One publican, at Littletown, in Durham, seems to have taken a somewhat opposite view, putting up, for a sign, the Bird in the Bush, but it may be doubted if his experience has confirmed him in a preference of the bird in the bush to the bird in the hand.

Another proverb illustrated is the Cow and Hare, at Stafford, Bottisham, (near Newmarket,) and other places, evidently suggested by the adage, “A cow may catch a hare.” This sign is mentioned, about 1708, in a rather curious memorandum from the pen of Partridge, the almanac-maker, at the commencement of a book of “the Cælestial Motions and Aspects for the years of our Lord 1708 to 1720.”[644] The MS. note is as follows:—“At the Cowe and Hare by Whitechappel Church, a rare rogue lives there, a pickpocket.” Of the same class as the Cow and Hare is Who’d ha’ thought it? which sometimes is seen on an ale-house sign, as, for instance, at North End, Fulham.

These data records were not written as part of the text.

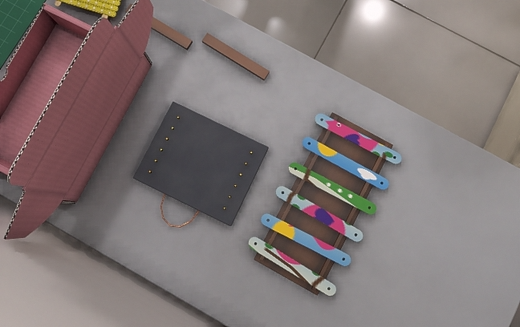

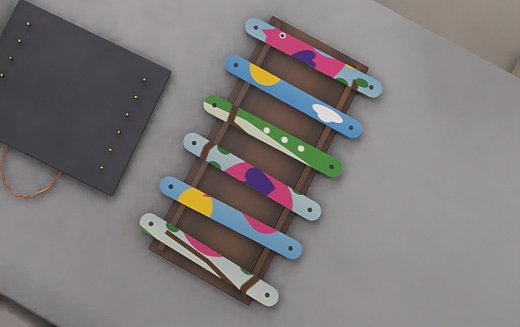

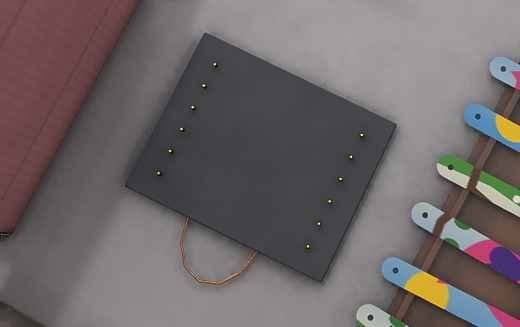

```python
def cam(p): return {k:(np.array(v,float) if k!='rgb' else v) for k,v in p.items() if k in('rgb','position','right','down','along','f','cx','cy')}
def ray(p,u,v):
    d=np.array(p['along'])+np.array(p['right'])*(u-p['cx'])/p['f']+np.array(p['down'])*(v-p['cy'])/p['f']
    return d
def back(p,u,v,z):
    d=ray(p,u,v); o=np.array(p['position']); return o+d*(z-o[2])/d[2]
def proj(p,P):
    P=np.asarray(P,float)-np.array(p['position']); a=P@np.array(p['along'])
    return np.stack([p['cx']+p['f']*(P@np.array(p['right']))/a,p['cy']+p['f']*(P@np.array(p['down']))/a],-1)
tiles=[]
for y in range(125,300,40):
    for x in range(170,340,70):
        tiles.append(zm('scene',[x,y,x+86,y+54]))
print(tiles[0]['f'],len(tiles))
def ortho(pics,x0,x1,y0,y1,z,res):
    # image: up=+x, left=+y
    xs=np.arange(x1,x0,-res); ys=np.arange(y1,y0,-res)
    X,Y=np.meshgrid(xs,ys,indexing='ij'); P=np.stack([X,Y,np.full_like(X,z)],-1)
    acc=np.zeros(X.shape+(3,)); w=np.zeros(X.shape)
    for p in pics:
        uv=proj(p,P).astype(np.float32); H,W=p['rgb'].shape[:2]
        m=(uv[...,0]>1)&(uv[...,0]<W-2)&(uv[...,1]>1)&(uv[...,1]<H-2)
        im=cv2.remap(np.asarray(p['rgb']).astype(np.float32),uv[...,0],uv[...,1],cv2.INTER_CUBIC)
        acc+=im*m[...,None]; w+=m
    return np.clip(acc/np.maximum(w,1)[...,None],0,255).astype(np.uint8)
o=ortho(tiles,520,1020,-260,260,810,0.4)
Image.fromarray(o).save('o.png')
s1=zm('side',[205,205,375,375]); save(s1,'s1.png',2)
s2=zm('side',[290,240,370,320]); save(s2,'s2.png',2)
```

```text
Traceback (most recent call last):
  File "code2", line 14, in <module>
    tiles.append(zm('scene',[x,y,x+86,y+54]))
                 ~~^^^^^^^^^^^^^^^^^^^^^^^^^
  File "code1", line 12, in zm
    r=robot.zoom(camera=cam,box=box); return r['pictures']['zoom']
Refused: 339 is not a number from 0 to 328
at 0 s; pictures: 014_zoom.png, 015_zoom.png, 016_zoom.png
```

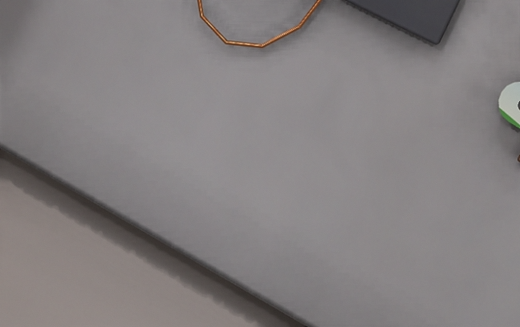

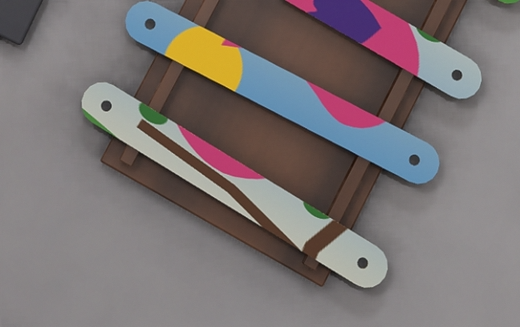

A wag suggested this as the motto to the coat-of-arms of a certain baronet-brewer:

“Who’d ha’ thought it?
Hops had bought it.”

The sign of the Jolly Brewer—Who’d ha’ thought it? occurs in the Jersey Road, Hounslow. Originally, it seems to have implied that, after a hard struggle in some other walk of life, the landlord had succeeded in opening the long-wished-for ale-house. So in Holland: many country retreats of retired tradespeople bear such names as “Nooit gedacht,” (never expected,) &c.